TAMs as a carry of anti-cancer drugs

TAMs can also be used as a carry of anti-cancer drugs, which is one of the most promising strategies of cancer treatment. It has been reported that macrophages can actively internalize gold nanoshells and deliver them into hypoxic regions of tumors [28], inducing cancer cell death around these macrophages. Wang et al. found that macrophages loaded by a magnetic shell combined with topoisomerase I inhibitor SN38 could deliver into the tumor site and exert an anti-cancer effect [29]. In addition, similar combination therapy was showed by Ikehara et al. [30]. Nanoparticles coated with mannose and loaded with 5-fluorouracil were internalized by macrophages. The tumor growth inhibition was observed when an electromagnetic field was applied in a mouse intraperitoneal metastatic model.

Targeting TAMs in combination with standard therapies

Radiotherapy and chemotherapy are useful treatments in many cancers, and studies have shown that infiltrated-myeloid increases after irradiation.

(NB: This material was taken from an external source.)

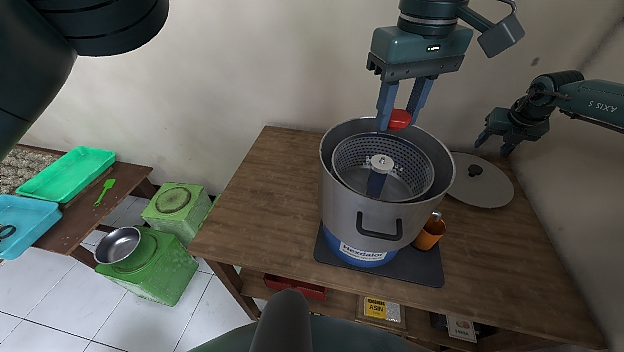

However, the interaction between tumor cells and stroma after these therapies remains poorly defined. DNA damage, cell death, and increased hypoxia have been observed in tumors after radiotherapy, which has been shown to lead to macrophage recruitment and promote tumor progression in animal models [31]. Therefore, it is essential to combine TAM targeting with standard therapies for effective tumor treatment.

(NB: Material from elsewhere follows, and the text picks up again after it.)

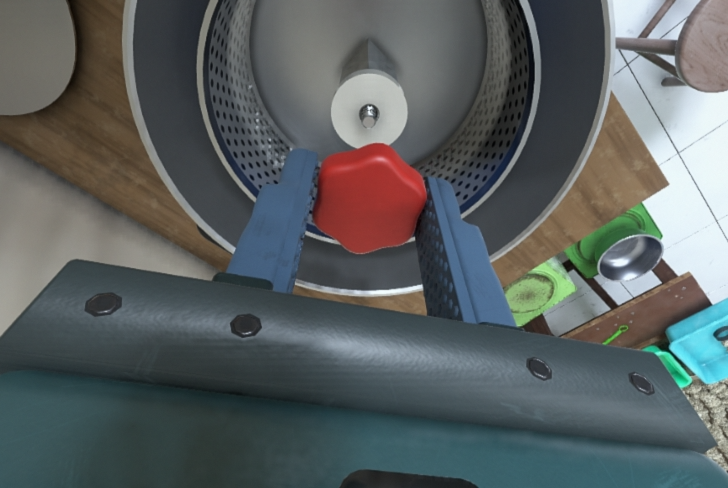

The hypoxia-inducible factor-1 (HIF-1) pathway is stimulated by radiation-induced tumor hypoxia and the HIF-1 inhibitor can result in decreased infiltration of myeloid cells into tumors [32]. Even more strikingly, blocking CSF1R signaling appears to enhance the efficacy of several other standard therapies. As such, CSF1R blockade has been shown to increase the efficacy of chemotherapy for pancreatic tumors [33].

Conclusions

Targeting TAMs is a promising strategy for cancer treatment. Recent ongoing experimental, pre-clinical, and clinical studies of TAMs have shown encouraging progress. We believe that TAM-targeted therapies would be applied in cancer patients in the future.